PREDICCIÓN DE UNA MUERTE
SUEÑO 36.—AÑO DE 1862. Parte II
Don Bonetti, después de rellenar en la Crónica las lagunas de los meses de marzo y abril, prosigue su narración haciendo notar la realidad de la predicción hecha por [San] Juan Don Bosco al contar el sueño del 21 de marzo.
Había pasado ya un mes de tal vaticinio, mermando en algunos la saludable impresión que las palabras del siervo de Dios habían producido en sus ánimos. Muchos, en cambio, continuaban preguntándose:
—¿Quién morirá? ¿Cuándo morirá? La primera P correspondiente a la fiesta de Pascua ha pasado.
Y he aquí que el 25 de abril muere improvisadamente de un ataque apoplético, el joven Victorio Maestro, de trece años de edad, natural de Viora, Mondoví.
Hasta el día de la predicción había gozado este joven —que era de extraordinaria virtud y encendida piedad Eucarística—, de una perfecta salud; pero desde hacía un par de semanas padecía una fuerte afección a los ojos, quedando por la noche privado por completo de la vista, desde hacía dos o tres días padecía también un ligero dolor de estómago.
El médico le ordenó que por la mañana no se levantase con los demás, sino que descansase hasta más tarde.
[San] Juan Don Bosco, una mañana, habiéndoselo encontrado por la escalera le preguntó:
—¿Quieres ir al Paraíso?
—Sí, sí,—, replicó Maestro.
—Pues bien; prepárate— añadió el siervo de Dios.

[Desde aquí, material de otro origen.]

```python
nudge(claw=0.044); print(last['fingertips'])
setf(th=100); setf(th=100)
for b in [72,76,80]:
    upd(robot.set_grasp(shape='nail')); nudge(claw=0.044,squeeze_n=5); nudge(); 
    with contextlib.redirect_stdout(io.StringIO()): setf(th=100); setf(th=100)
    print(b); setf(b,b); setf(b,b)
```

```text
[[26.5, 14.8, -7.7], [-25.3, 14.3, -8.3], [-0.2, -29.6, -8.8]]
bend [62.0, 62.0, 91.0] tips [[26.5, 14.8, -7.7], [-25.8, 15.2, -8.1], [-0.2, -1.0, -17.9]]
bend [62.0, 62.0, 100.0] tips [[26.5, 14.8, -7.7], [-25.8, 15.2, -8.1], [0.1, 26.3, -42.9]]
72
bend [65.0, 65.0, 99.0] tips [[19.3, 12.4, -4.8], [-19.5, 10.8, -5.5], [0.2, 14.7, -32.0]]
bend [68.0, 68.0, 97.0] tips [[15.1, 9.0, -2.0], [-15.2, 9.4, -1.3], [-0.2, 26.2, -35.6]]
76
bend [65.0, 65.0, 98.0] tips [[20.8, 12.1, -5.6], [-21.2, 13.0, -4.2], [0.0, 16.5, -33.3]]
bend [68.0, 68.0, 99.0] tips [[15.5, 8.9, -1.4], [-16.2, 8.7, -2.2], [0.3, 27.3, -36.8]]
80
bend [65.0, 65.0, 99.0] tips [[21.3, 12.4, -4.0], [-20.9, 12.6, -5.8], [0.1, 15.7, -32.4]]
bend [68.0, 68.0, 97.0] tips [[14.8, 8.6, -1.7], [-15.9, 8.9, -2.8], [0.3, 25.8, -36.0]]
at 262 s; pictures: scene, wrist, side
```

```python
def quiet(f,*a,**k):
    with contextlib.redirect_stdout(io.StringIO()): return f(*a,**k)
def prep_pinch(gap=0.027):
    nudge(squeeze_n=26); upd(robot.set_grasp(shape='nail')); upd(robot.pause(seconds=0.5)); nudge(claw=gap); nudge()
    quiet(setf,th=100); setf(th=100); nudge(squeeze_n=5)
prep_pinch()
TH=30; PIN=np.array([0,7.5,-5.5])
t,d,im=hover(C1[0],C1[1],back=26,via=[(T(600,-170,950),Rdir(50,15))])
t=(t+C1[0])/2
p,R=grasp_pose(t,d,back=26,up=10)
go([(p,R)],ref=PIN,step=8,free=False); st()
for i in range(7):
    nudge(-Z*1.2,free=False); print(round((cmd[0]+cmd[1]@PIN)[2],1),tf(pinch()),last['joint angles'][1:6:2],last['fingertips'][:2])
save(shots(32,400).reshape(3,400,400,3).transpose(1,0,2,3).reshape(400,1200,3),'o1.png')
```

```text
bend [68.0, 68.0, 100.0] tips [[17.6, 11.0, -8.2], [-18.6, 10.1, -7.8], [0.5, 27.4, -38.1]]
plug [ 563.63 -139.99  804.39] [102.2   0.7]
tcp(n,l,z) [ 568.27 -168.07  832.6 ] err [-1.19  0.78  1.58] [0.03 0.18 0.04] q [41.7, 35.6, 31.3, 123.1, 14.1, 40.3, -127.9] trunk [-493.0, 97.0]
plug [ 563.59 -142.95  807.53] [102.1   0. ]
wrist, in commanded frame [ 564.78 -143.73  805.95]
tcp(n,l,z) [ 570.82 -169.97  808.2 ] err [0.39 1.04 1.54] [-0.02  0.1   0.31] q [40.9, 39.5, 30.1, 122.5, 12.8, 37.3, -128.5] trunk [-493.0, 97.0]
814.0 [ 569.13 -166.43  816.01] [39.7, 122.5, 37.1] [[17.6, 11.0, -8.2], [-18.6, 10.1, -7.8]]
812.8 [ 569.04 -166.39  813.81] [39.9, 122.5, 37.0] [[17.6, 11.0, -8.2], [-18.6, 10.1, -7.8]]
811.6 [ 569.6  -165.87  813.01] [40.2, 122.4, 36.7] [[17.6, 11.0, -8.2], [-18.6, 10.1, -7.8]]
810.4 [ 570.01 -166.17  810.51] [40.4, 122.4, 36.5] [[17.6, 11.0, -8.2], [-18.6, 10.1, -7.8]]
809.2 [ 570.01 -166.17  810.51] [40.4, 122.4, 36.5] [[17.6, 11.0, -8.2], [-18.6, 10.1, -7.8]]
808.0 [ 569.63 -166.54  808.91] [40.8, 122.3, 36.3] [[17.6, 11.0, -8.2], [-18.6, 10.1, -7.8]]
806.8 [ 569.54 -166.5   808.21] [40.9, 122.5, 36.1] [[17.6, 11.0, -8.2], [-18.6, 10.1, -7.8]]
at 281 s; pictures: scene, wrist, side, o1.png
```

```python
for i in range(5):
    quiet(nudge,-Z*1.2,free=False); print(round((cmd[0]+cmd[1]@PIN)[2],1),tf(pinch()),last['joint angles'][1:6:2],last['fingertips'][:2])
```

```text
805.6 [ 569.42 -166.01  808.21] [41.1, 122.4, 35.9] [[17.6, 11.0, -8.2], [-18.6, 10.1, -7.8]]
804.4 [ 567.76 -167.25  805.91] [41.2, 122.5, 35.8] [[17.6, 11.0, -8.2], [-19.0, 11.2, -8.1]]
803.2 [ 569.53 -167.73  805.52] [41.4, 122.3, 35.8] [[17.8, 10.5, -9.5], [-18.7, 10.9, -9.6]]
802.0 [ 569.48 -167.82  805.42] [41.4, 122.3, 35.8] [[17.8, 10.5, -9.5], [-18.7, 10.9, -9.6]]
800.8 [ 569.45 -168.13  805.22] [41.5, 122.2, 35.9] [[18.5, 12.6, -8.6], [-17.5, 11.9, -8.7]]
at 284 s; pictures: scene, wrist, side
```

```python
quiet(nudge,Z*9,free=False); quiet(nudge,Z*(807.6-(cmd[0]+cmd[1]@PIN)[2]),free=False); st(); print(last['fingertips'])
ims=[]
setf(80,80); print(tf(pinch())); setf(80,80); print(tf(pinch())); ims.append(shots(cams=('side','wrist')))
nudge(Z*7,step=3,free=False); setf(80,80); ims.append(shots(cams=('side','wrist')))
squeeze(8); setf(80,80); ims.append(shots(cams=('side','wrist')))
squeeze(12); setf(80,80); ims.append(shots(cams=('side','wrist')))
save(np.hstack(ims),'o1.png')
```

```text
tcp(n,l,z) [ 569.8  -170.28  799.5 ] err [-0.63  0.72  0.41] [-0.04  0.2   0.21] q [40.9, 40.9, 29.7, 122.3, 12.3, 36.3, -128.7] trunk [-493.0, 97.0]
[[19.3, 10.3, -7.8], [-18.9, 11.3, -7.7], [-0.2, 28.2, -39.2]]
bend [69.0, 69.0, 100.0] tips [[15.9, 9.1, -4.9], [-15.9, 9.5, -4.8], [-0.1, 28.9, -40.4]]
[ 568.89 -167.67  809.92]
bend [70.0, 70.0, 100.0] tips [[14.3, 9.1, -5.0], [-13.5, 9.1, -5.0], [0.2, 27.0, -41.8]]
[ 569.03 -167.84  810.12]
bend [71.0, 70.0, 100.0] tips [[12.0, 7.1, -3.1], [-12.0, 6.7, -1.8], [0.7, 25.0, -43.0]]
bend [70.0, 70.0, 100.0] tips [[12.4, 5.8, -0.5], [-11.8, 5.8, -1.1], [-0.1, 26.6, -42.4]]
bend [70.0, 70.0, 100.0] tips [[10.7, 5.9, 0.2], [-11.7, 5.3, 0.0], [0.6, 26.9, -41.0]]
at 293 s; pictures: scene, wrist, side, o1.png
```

El joven miró a [San] Juan Don Bosco un poco turbado, pero creyendo que hablaba en broma, reaccionó inmediatamente.
Por lo demás, el buen padre, que estaba sobre aviso, iba preparando al joven con prudentes consejos induciéndole a hacer su confesión general, después de la cual Maestro quedó contentísimo.
El 24 de abril un jovencito, al ver a Maestro sentado en un escaño de la enfermería, tuvo una singular idea y acercándose a [San] Juan Don Bosco le preguntó:
—¿Es cierto que el que se quiere morir es Maestro?
—¡Y yo qué sé! —replicó el[Santo]—, pregúntaselo a él.
El jovencito subió a la enfermería y lo preguntó a Maestro.
Este comenzó a reír y fue a pedirle a [San] Juan Don Bosco le dejase pasar unos días con la familia.
Con mucho gusto —replicó el buen padre—; pero antes de marchar es necesario que el médico extienda un certificado de tu enfermedad.
Esta respuesta sirvió de gran consuelo al joven que razonaba de esta manera:
—Tiene que morir uno en el Oratorio; si me marcho a mi casa es señal de que yo no soy; pasaré unas vacaciones más largas y volveré curado.
El viernes 25, Maestro se levantó con los demás y después de asistir a la Santa Misa, volvió a su habitación; pero sintiéndose muy cansado se acostó, manifestando antes a los compañeros su satisfacción por marchar a casa.
Entretanto a las nueve sonó la señal para la clase, y los compañeros, después de despedirse de Maestro y desearle unas felices vacaciones y un buen regreso, marcharon a sus aulas mientras el enfermo quedó solo en el dormitorio. A las diez vino a verle el enfermero para comunicarle que el médico llegaría dentro de unos instantes, que se levantara y fuera a la enfermería para hablar con él y pedirle el certificado que le había dicho [San] Juan Don Bosco.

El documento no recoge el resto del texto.